Echó el freno de mano justo en el momento en que el vehículo que le seguía, una furgoneta blanca que anunciaba las bondades de la fruta fresca que su dueño vendía en Islington, se empotraba en la parte trasera del coche. Afortunadamente, las horas de entrenamiento le dotaron de una musculatura que protegía sus cervicales. No estaba seguro de que Semus pudiera decir lo mismo. En cualquier caso, eso era lo de menos. Había logrado detener el paso de vehículos por aquel carril.

De repente, todo fueron cláxones y sonidos de frenadas. Quienes habían arrancado se vieron obligados a detenerse de golpe para no atropellar a los peatones. El frutero de Islington palideció primero y se puso a tocar la bocina después. La colisión en cadena no se hizo esperar.

Por su parte, Max iba a preguntar a su compañero cómo se encontraba, pero el hacker ya había salido. Muy propio de gente como él; personas que pasaban media vida entre pantallas, cables y teclados y que luego no sabían cómo enfrentarse al mundo real. Por supuesto, lo que hacían a la primera oportunidad era huir. Algo comprensible pero tremendamente estúpido. Al fin y al cabo, lo peor ya había pasado. Max tenía la sensación de que lo veía todo a cámara lenta. La mujer del maquillaje, a su derecha, aferraba el volante como si le fuera la vida en ello. Los airbags de la madre que gritaba a sus hijos habían saltado. Con un poco de mala suerte le habrían roto la nariz, o un par de costillas.

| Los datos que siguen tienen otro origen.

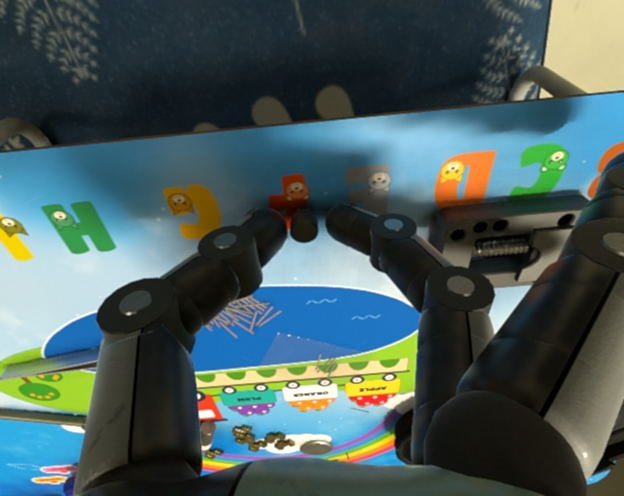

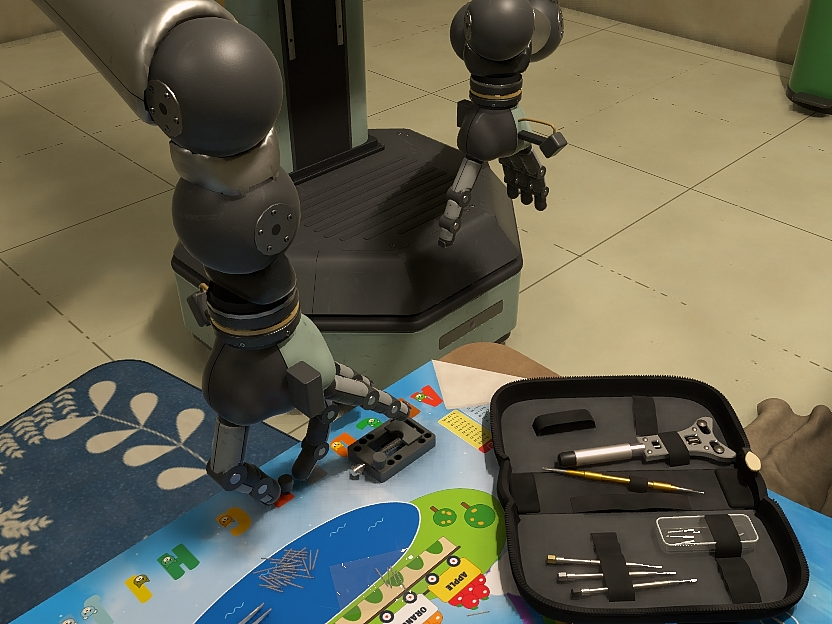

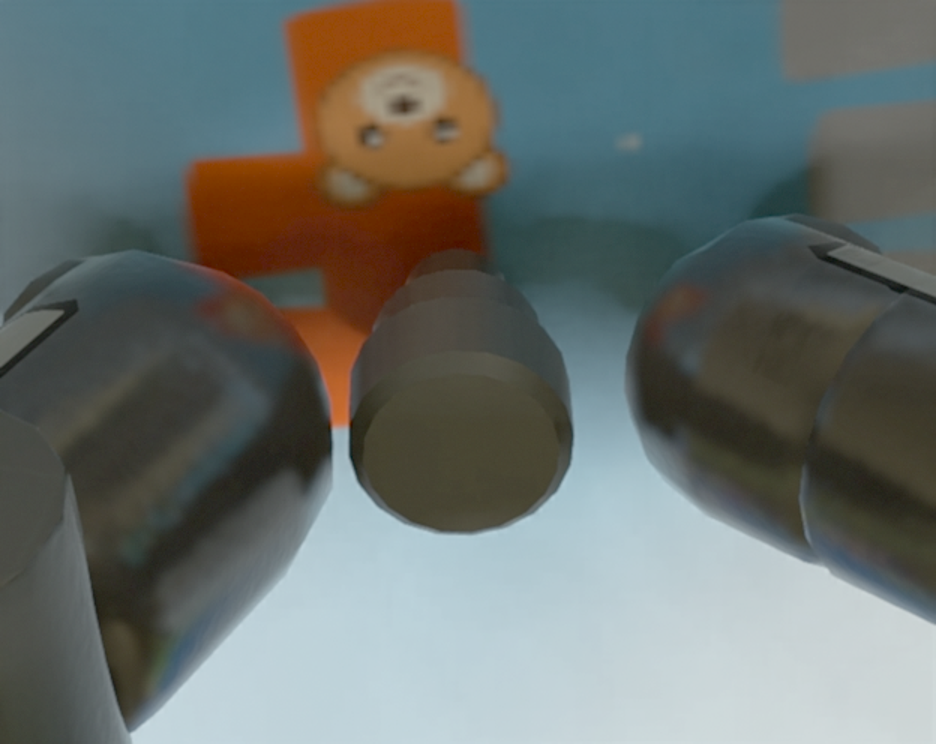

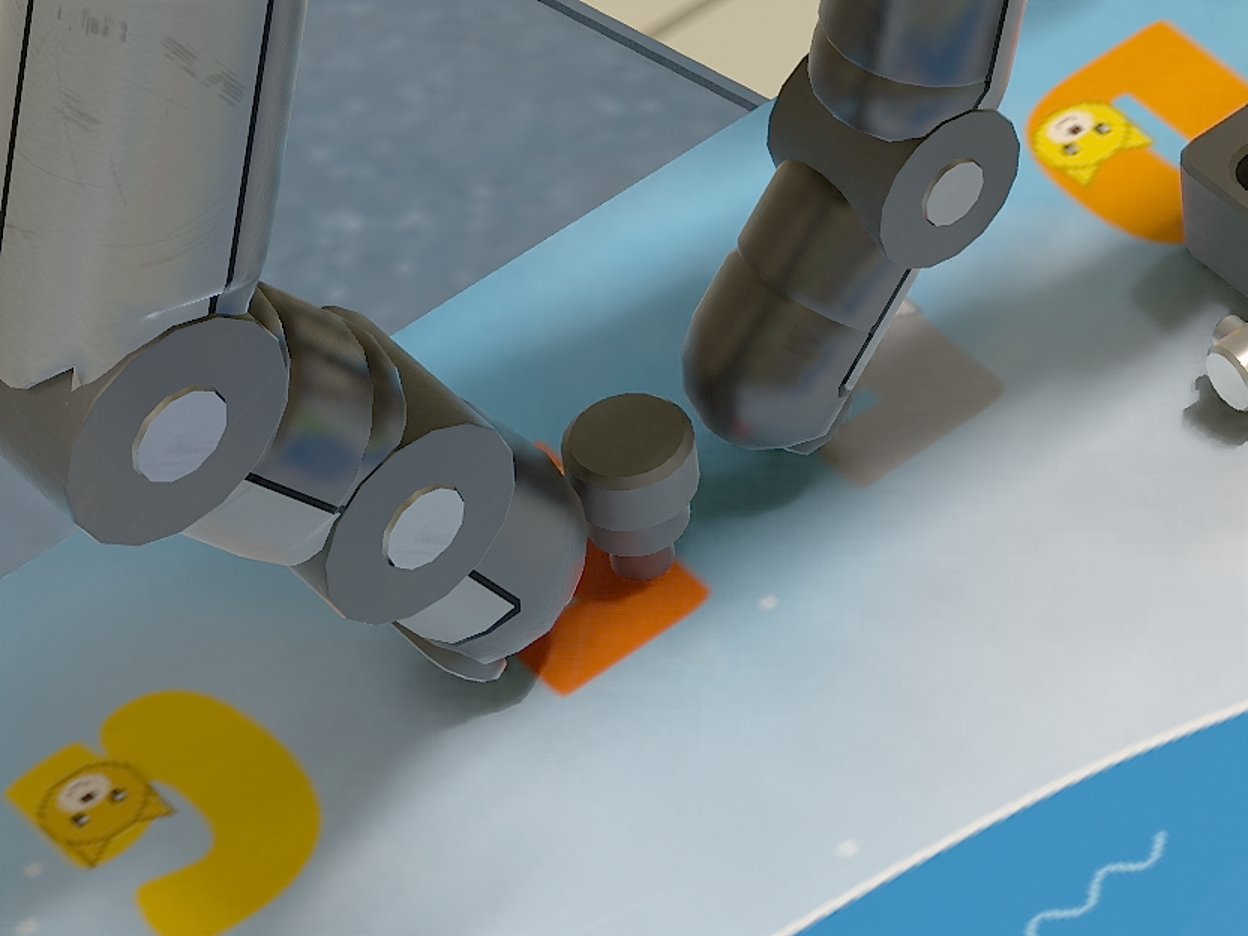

Max buscó a la mujer del abrigo pesado. No hubo ninguna explosión, así que el carrito debía de estar ocupado por un bebé después de todo. Ella se cubría los ojos con las manos. Del cochecito no había ni rastro. Cornell abrió la portezuela del coche. Por fortuna, el golpe que le propinó la furgoneta no había sido tan fuerte como para dañarla. Salió casi de un salto. La mayor parte de los conductores se dividían en tres grupos: los atrapados por los airbags, los paralizados por su propio miedo y los que daban vueltas alrededor de sus vehículos, gesticulando como locos y calculando el coste de las reparaciones.

En todo aquel barullo solo había dos personas que se ocupaban de los peatones. Uno era él, que no tenía el menor reparo en saltar sobre los capós y añadía así nuevas abolladuras que incluir en los partes del seguro. El otro era Semus, más prudente, pero que, para sorpresa de Max, se dirigía al mismo sitio que él. Ambos habían localizado por fin el carrito, atascado entre uno de los vehículos y la barandilla negra que separaba la acera de la calzada. El auto, verde y oxidado, era tan viejo que no parecía posible que todavía fuese capaz de moverse. El cochecito no parecía haber sufrido daño.

Semus llegó antes que Max. Se las arregló para rodear el pedazo de chatarra verde, cuyo conductor apretaba tanto los ojos que debían de dolerle. Como si cerrarlos fuese a eliminar la realidad de lo que acababa de suceder.